Sawut Mamat, Hu Xin, Abulaiti Yierxiati, Yimaer Rebiya, Maimaitiaili Baidengsha, Liu Shanshan, Pang Ran
College of Geography and Remote Sensing Sciences, Xinjiang University, Urumqi 830017, China.
Xinjiang Key Laboratory of Oasis Ecology, Xinjiang University, Urumqi 830017, China.
Plants (Basel). 2025 May 13;14(10):1457. doi: 10.3390/plants14101457.

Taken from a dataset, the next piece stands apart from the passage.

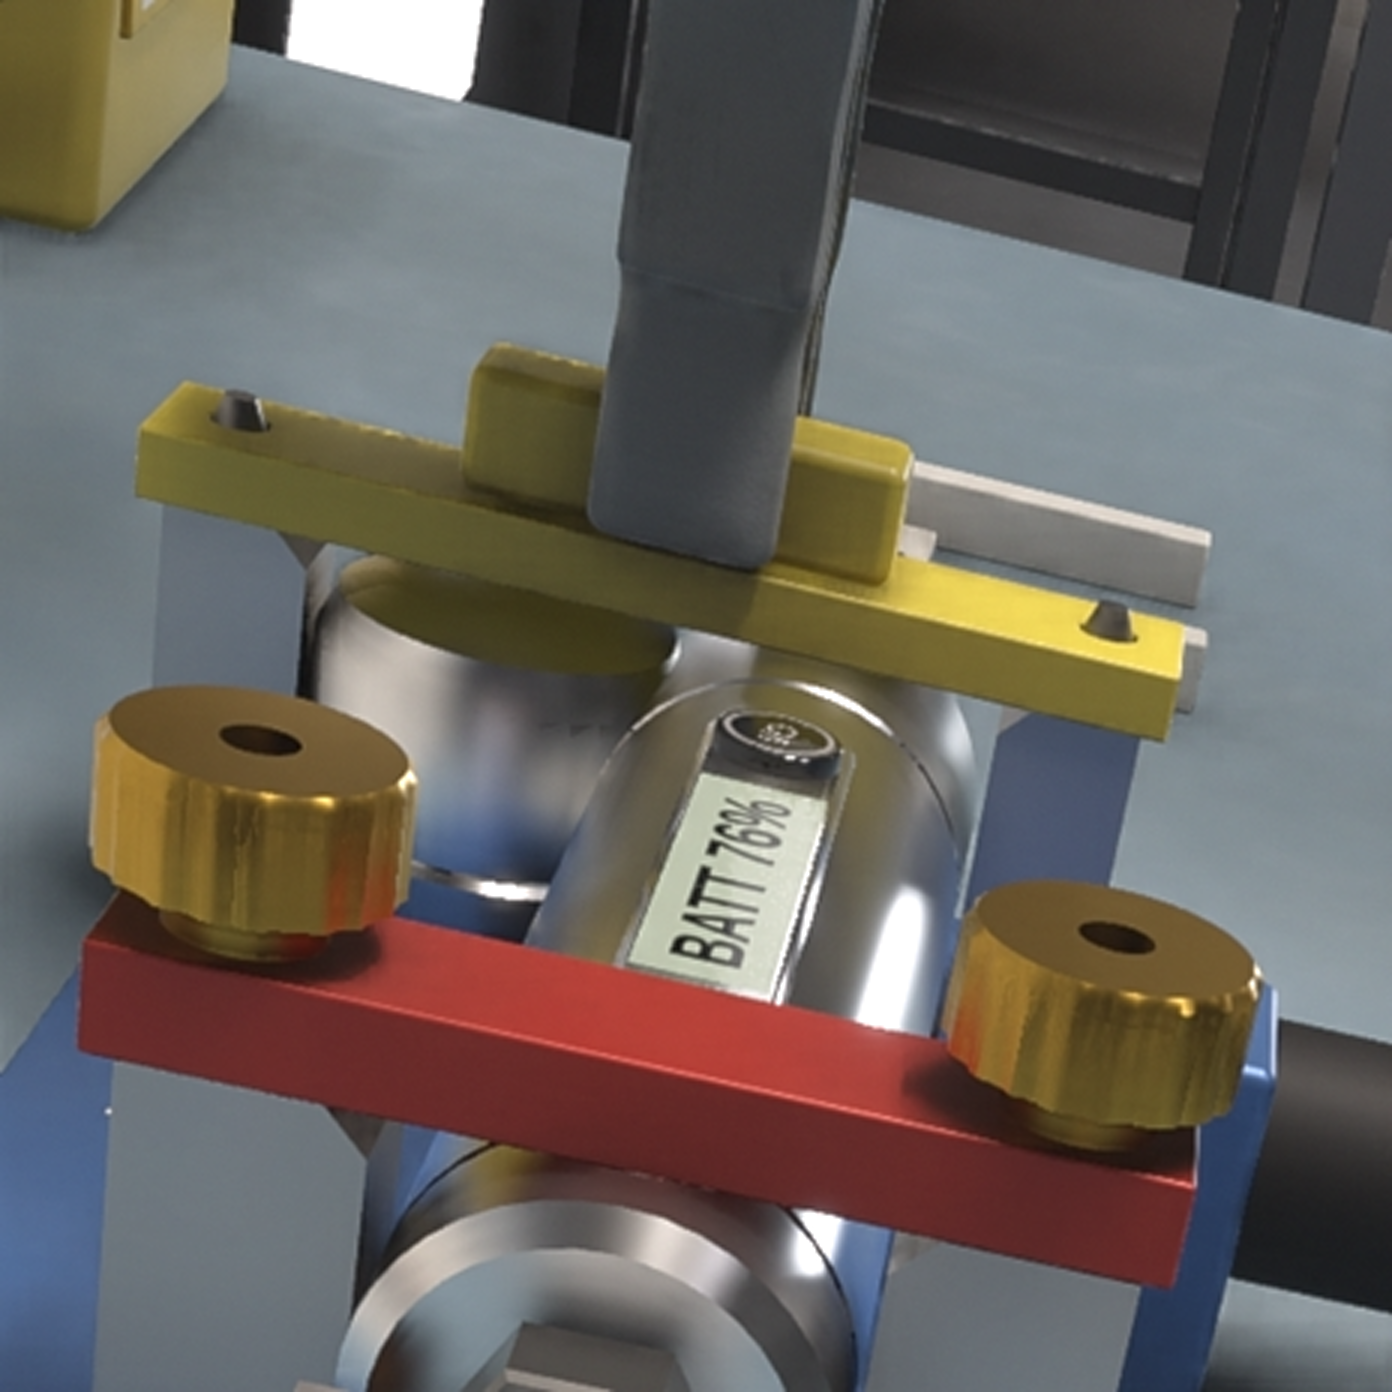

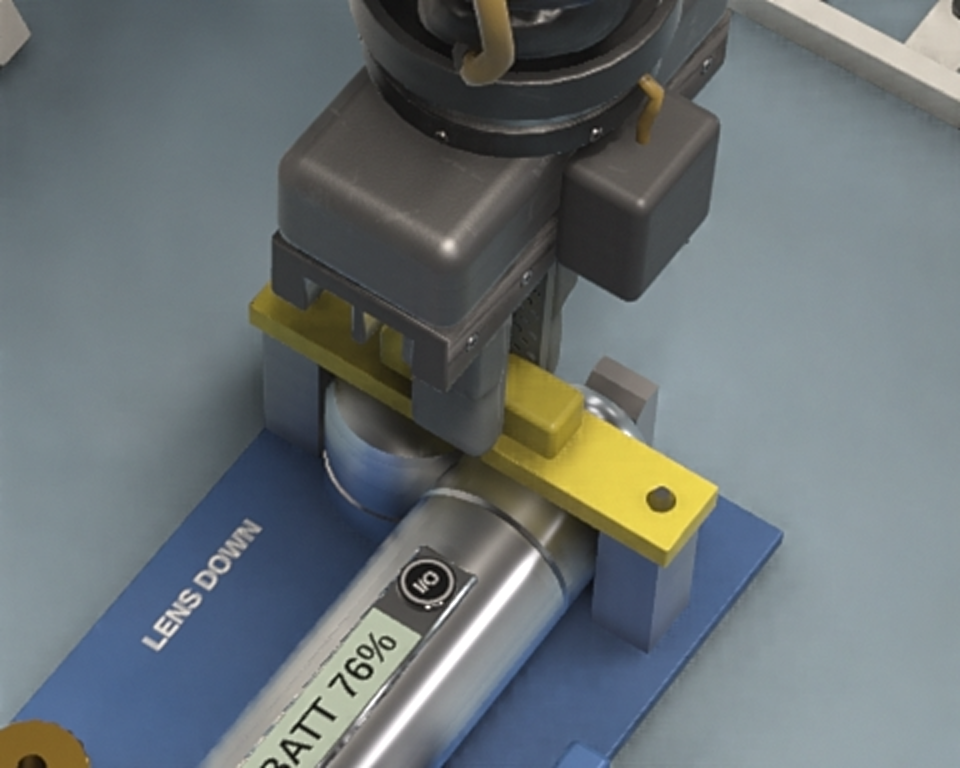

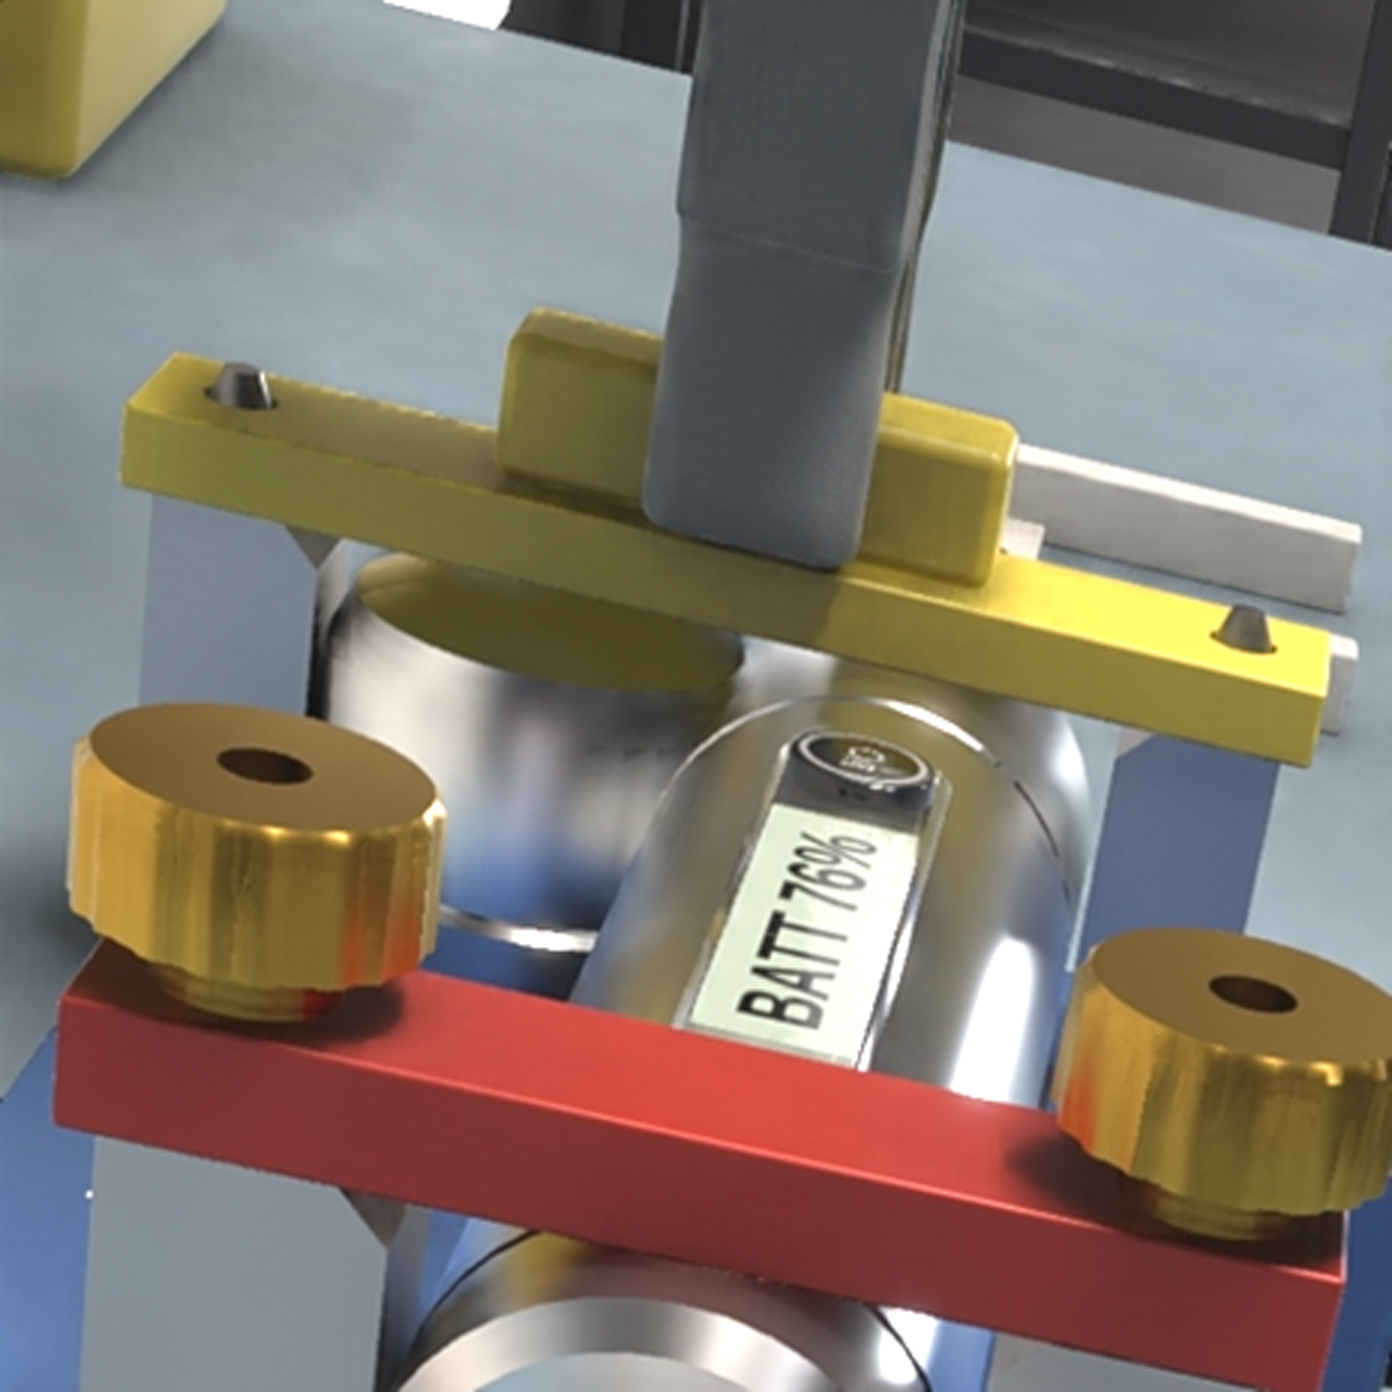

The accurate and timely detection of leaf phosphorus content (LPC) is extremely important for the fertilization management of crop growth and yield. This study aimed to establish an estimating model of LPC in cotton based on hyperspectral data. Under field experimental conditions with different phosphorus treatments, the spectral data and LPC were measured. The spectral characteristics of different cotton cultivars and leaves with varying phosphorus content were analyzed. Optimized spectral indices most correlated to phosphorus were calculated with combinations of arbitrary bands using the Fractional Differential Order (FOD) transform. Then, the random forest-based(RF) estimation model for cotton LPC was established. The research results indicated that (1) the spectral changes of 24 cotton cultivars were basically consistent, and spectral differences between the cultivars became more obvious within the 760-960 nm spectral region; (2) in the visible region, the reflectance of cotton under different phosphorus treatments did not show obvious regularity, while in NIR, the reflectance of cotton increased with the increase in phosphorus content, showing a certain difference in phosphorus; (3) the RF model using a difference spectral index (DSI) had the best performance for LPC estimations in calibration (R = 0.78) and validation (R = 0.85), which was superior to the other models based on two spectral indices (the NDSI and RSI). This study provides technical support for the hyperspectral estimation of LPC in cotton.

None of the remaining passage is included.